Molmo 2 is designed for a wide audience: AI researchers exploring grounded video learning, robotics teams needing open perception stacks, assistive technology developers, and educators teaching multimodal AI. The 8B variant offers top performance, the 4B variant maximizes efficiency, and the 7B-O variant provides a fully open pipeline from vision encoder to language model using Olmo. All variants are available on HuggingFace alongside PixMo-derived datasets, cookbooks, and a demo on the Ai2 Playground, with an API via OpenRouter. Under Apache 2.0, the codebase includes pretraining, SFT, and long-context SFT scripts, enabling fine-tuning on custom data. In summary, Molmo 2 sets a new open standard for video pointing, tracking, and dense captioning, proving that careful data curation can outperform larger models trained on noisy video corpuses—delivering trustworthy, evidence-backed answers for anyone who works with visual time-series data.

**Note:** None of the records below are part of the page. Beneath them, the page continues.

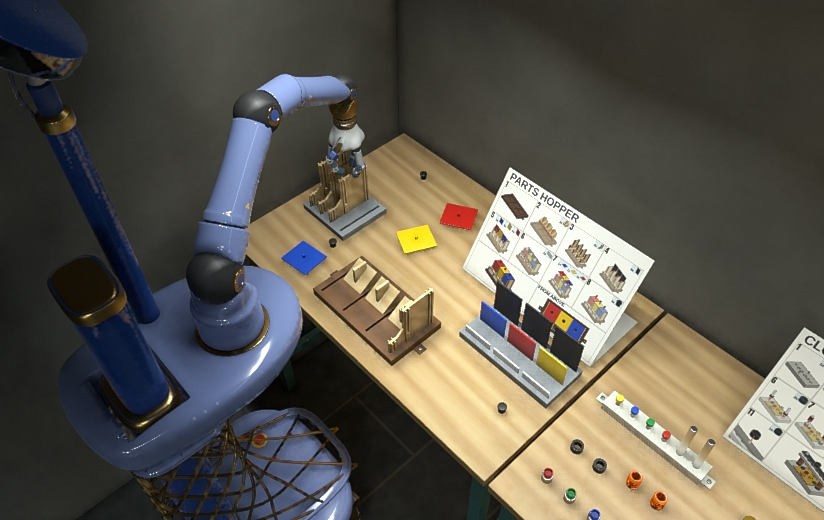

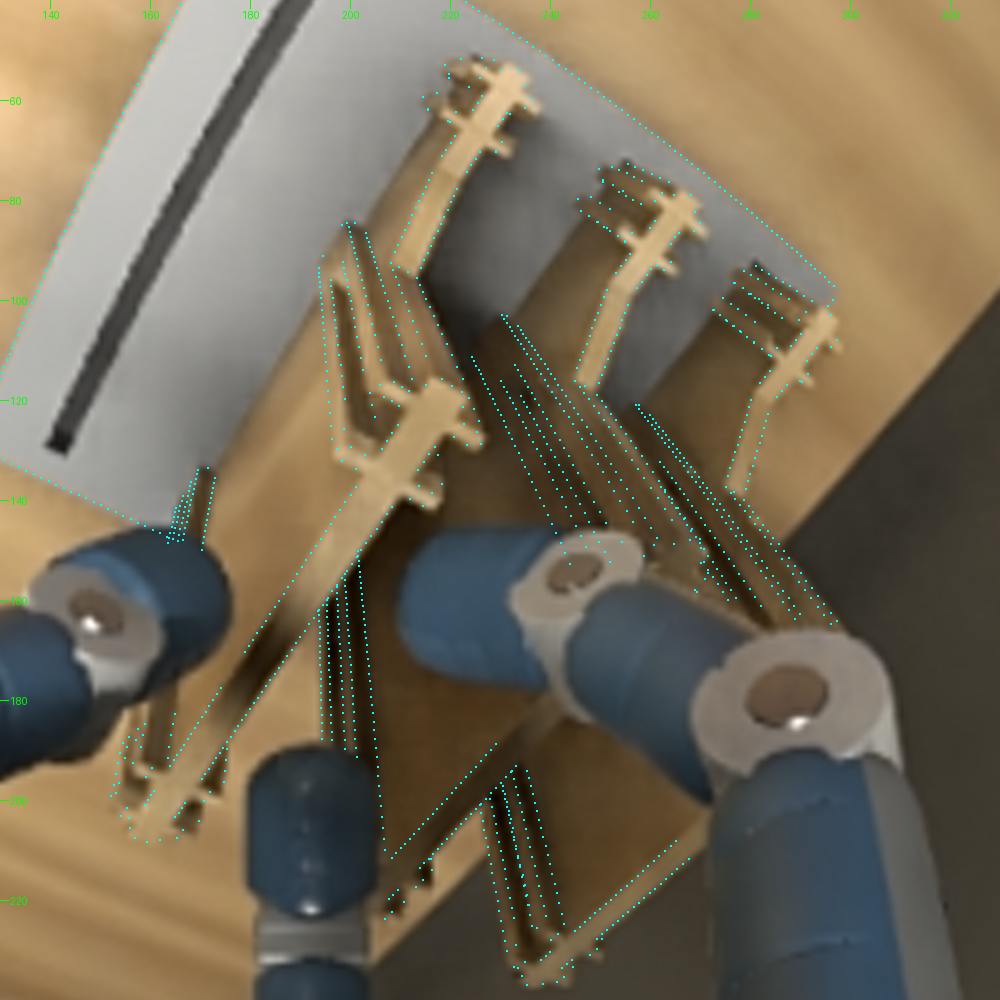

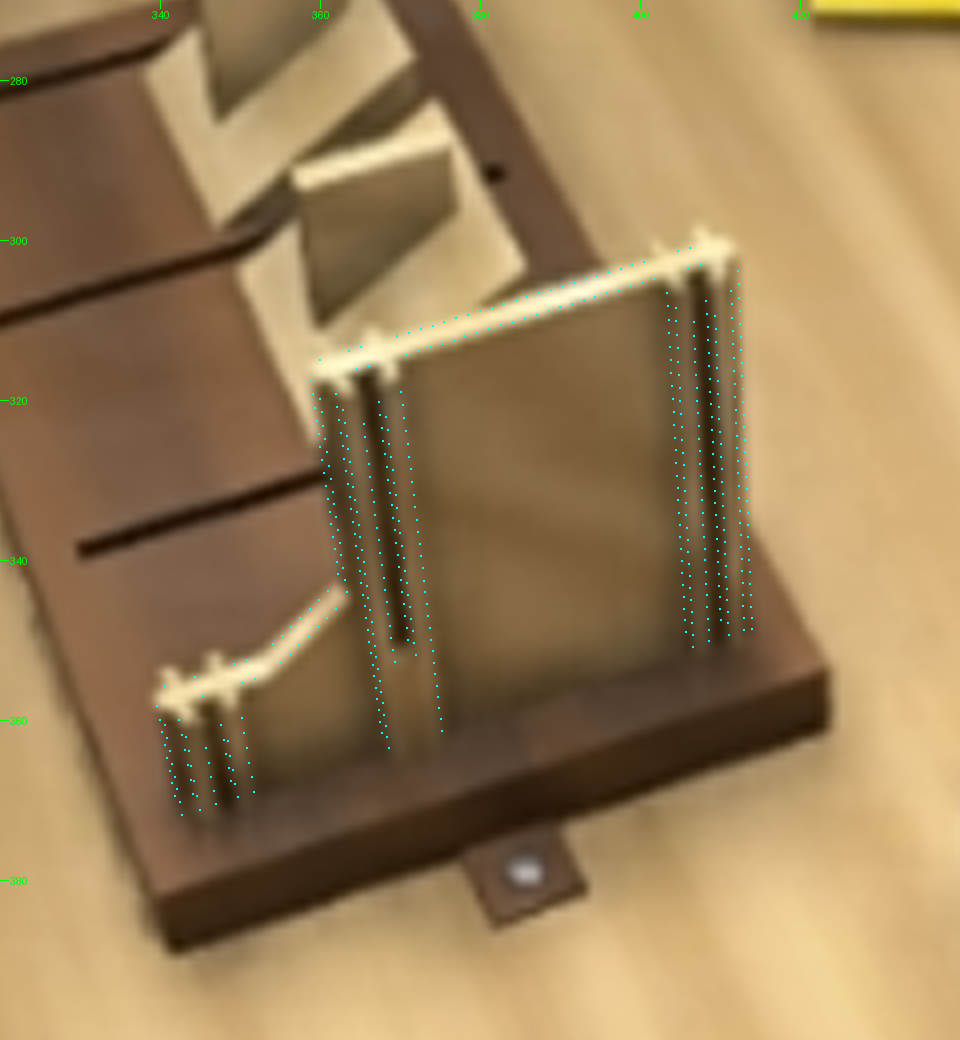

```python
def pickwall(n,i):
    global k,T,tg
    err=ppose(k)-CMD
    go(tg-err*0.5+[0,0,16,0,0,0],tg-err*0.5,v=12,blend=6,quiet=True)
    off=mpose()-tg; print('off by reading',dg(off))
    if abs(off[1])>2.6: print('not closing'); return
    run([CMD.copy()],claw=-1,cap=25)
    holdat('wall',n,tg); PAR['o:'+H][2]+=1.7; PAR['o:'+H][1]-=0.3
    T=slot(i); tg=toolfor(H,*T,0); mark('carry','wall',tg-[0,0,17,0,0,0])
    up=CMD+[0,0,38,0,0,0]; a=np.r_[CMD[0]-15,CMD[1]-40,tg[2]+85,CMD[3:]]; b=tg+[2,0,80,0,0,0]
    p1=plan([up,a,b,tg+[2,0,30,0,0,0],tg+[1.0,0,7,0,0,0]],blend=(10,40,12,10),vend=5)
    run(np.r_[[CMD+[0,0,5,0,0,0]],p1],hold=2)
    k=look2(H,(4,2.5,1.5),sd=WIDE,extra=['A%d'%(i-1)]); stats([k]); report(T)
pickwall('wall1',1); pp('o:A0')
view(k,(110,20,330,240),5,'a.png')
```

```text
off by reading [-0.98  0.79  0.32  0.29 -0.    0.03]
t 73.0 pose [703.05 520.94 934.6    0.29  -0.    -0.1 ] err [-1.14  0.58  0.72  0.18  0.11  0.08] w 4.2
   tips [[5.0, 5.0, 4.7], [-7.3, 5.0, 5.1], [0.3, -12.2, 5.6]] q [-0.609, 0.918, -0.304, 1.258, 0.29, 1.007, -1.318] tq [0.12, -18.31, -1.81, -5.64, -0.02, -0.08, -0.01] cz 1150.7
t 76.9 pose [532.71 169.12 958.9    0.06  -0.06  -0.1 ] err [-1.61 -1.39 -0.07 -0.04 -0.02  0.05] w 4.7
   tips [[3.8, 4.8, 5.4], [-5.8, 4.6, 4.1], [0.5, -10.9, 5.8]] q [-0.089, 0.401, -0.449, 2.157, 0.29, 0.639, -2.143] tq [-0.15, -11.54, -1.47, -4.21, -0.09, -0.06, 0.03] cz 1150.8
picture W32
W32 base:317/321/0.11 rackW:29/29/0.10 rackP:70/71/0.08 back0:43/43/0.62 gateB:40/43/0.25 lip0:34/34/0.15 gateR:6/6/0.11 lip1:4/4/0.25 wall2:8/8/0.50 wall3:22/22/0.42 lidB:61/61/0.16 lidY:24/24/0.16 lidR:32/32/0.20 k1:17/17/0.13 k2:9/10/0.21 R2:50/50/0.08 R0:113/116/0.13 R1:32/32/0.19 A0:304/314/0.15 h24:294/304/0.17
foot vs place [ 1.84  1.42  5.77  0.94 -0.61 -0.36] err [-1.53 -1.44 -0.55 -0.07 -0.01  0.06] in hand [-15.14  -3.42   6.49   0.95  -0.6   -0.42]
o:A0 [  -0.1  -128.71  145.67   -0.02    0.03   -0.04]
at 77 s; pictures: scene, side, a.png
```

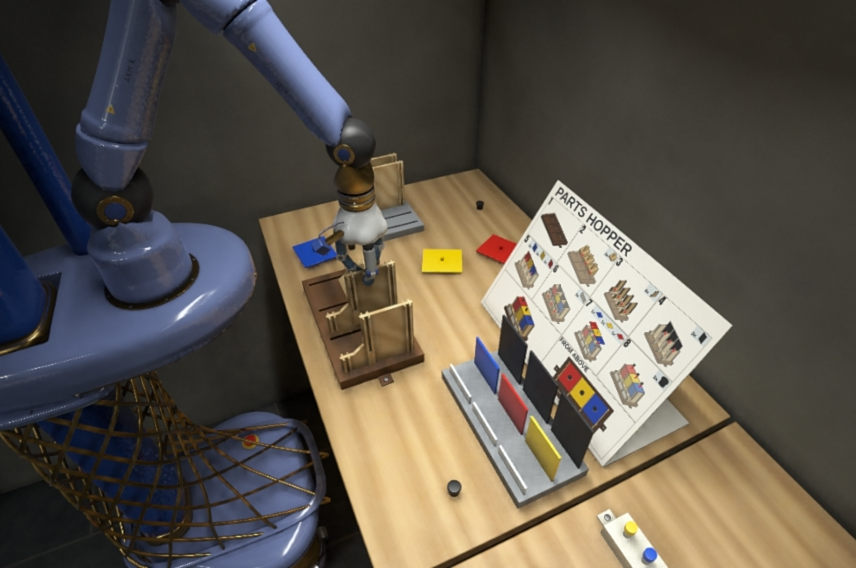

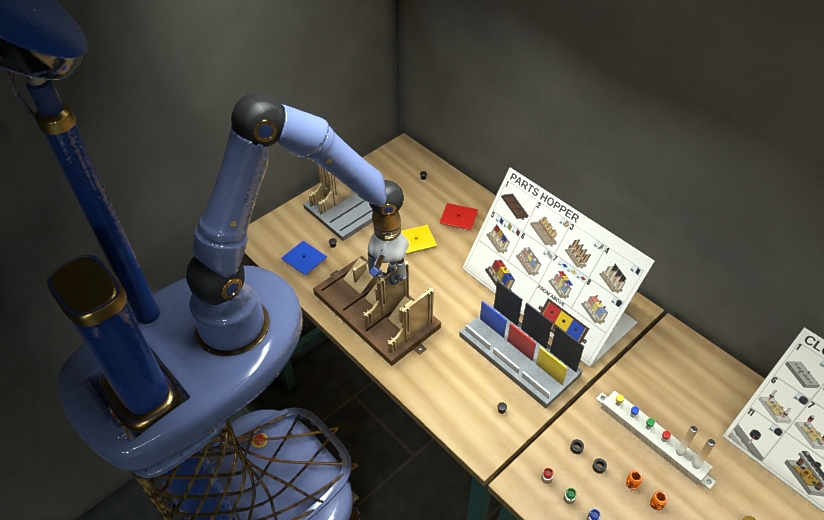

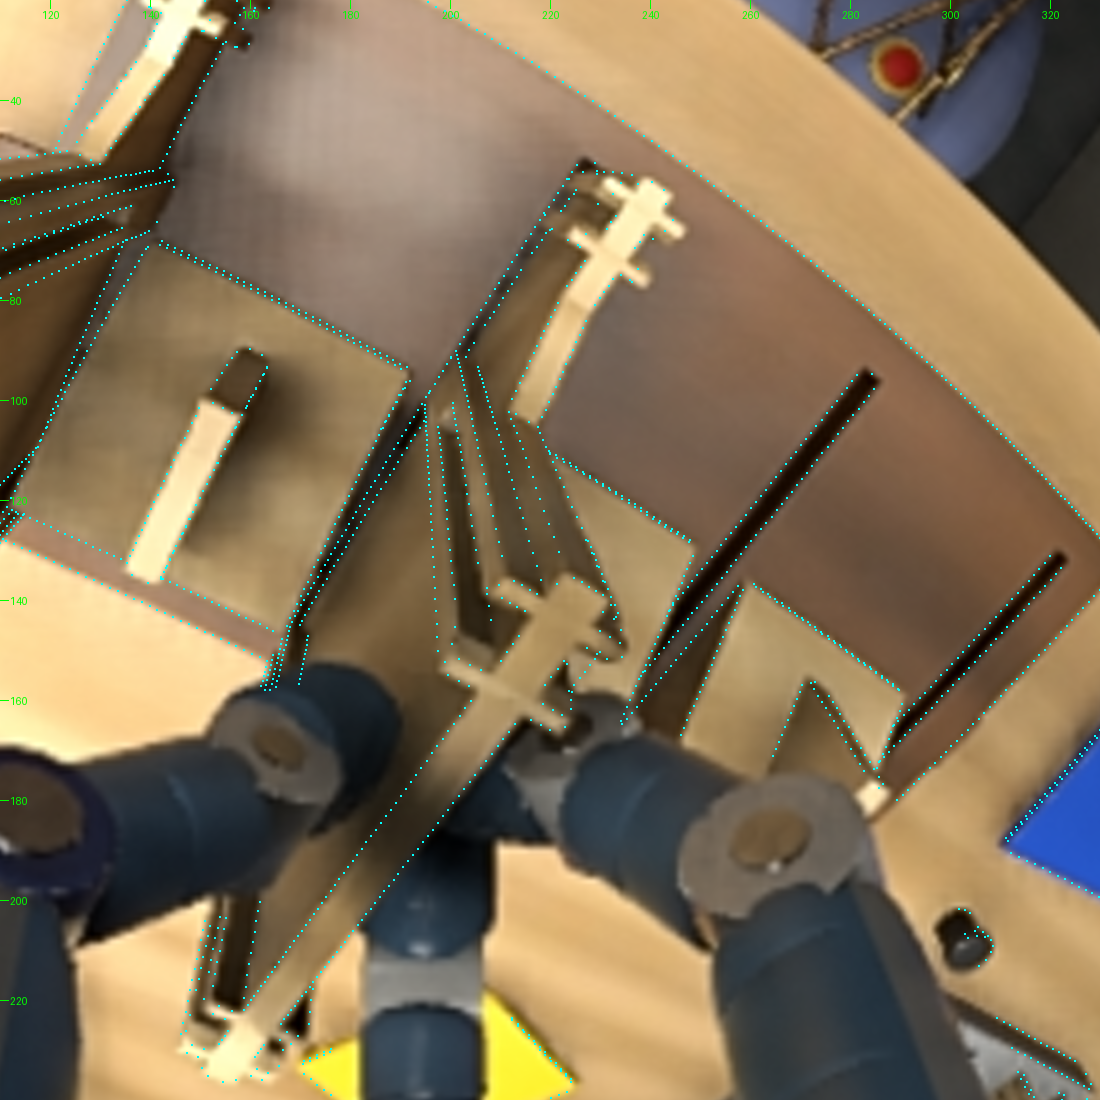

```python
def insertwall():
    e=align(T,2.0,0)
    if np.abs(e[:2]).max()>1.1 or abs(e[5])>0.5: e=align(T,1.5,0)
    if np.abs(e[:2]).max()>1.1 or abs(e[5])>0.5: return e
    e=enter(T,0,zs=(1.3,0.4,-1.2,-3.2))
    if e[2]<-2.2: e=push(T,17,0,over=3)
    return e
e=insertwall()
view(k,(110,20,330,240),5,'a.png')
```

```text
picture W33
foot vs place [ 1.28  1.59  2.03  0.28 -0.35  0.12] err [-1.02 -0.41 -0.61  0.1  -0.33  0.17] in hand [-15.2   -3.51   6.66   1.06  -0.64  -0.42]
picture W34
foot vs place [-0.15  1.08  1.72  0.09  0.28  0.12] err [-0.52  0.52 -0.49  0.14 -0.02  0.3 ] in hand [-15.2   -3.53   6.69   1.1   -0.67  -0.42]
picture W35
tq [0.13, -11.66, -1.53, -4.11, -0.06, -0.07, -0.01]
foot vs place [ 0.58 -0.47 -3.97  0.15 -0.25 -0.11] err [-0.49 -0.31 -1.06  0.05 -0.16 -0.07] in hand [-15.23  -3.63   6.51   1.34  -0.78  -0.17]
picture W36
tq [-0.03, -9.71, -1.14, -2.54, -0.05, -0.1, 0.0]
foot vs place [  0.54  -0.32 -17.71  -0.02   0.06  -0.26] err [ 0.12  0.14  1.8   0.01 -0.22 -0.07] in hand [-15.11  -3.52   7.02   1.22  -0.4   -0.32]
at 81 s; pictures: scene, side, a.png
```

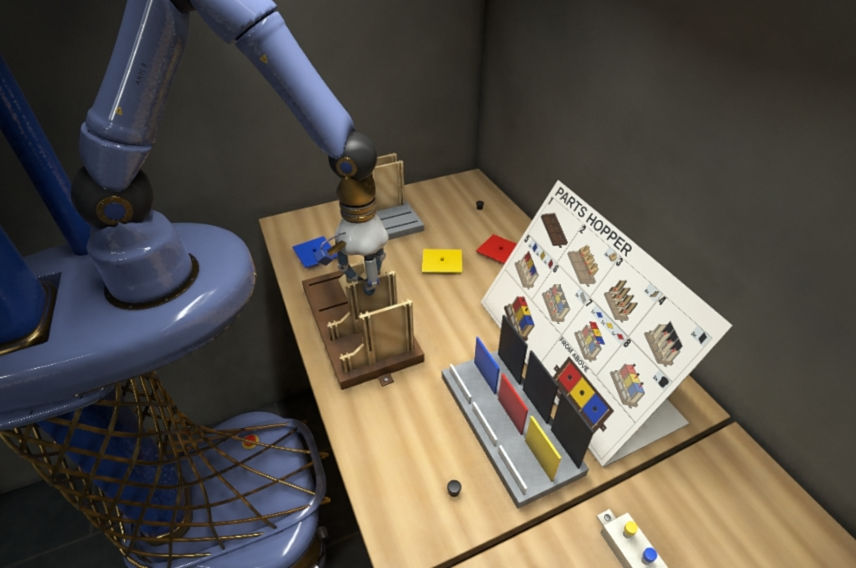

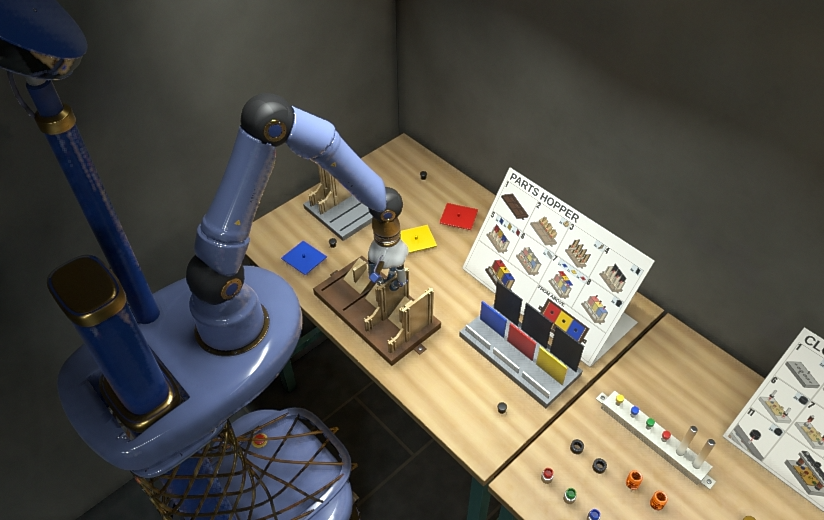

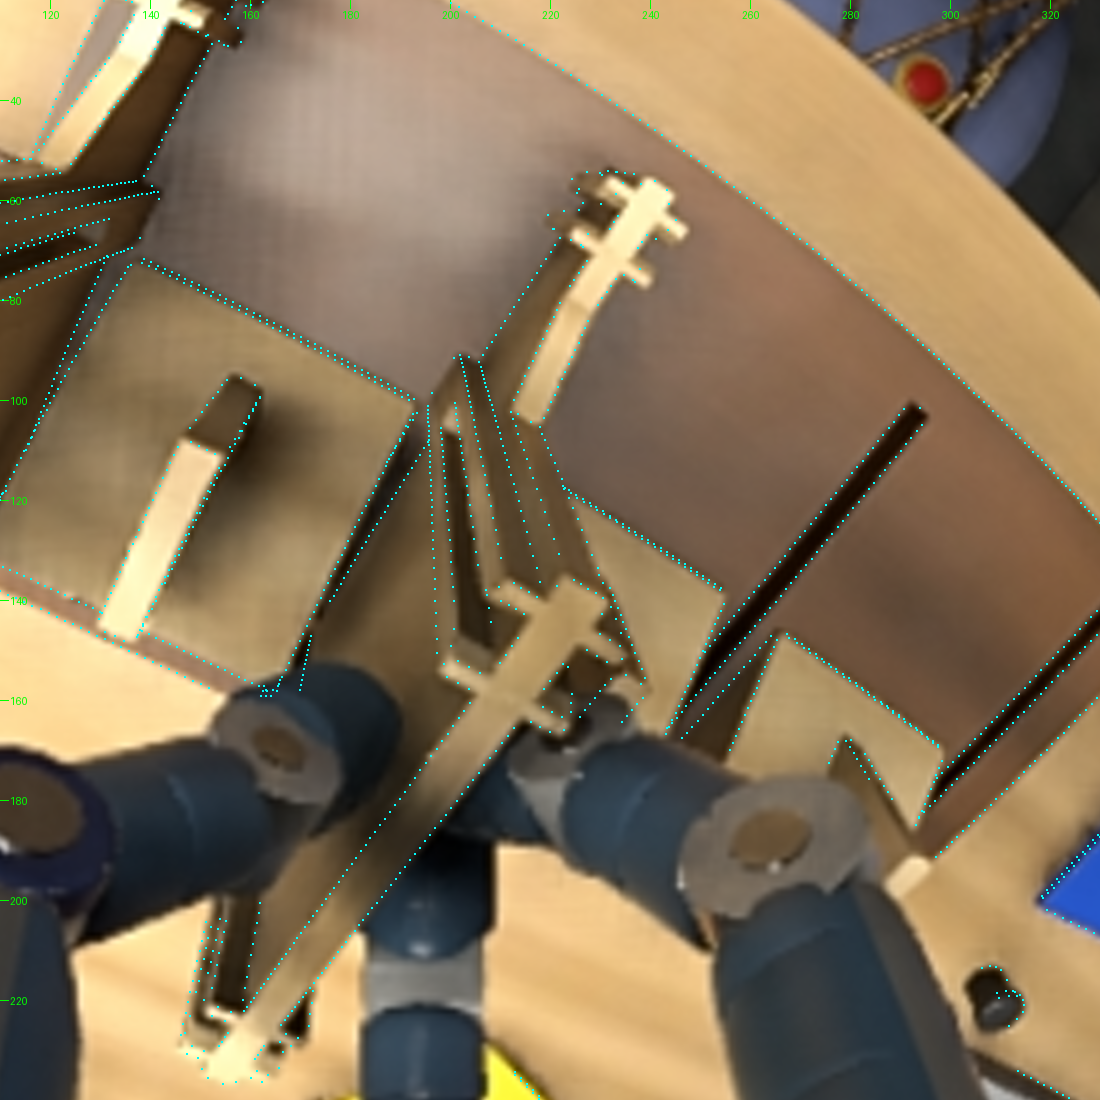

AI researchers and machine learning engineers working on multimodal intelligence, especially those focusing on video grounding, object tracking, and vision-language models. Robotics teams needing open perception stacks for grasping verification, navigation, and human-robot interaction. Autonomous vehicle developers and traffic monitoring analysts who require spatio-temporal evidence for safety systems. Assistive technology creators building tools for visually impaired users through scene narration and pointing. Scientific researchers in fields like ethology, materials science, and remote sensing who analyze long-form video data. Educators and students in computer vision and NLP seeking fully open, reproducible models with accompanying datasets and code. Industrial quality assurance teams using video-based defect detection and anomaly localization.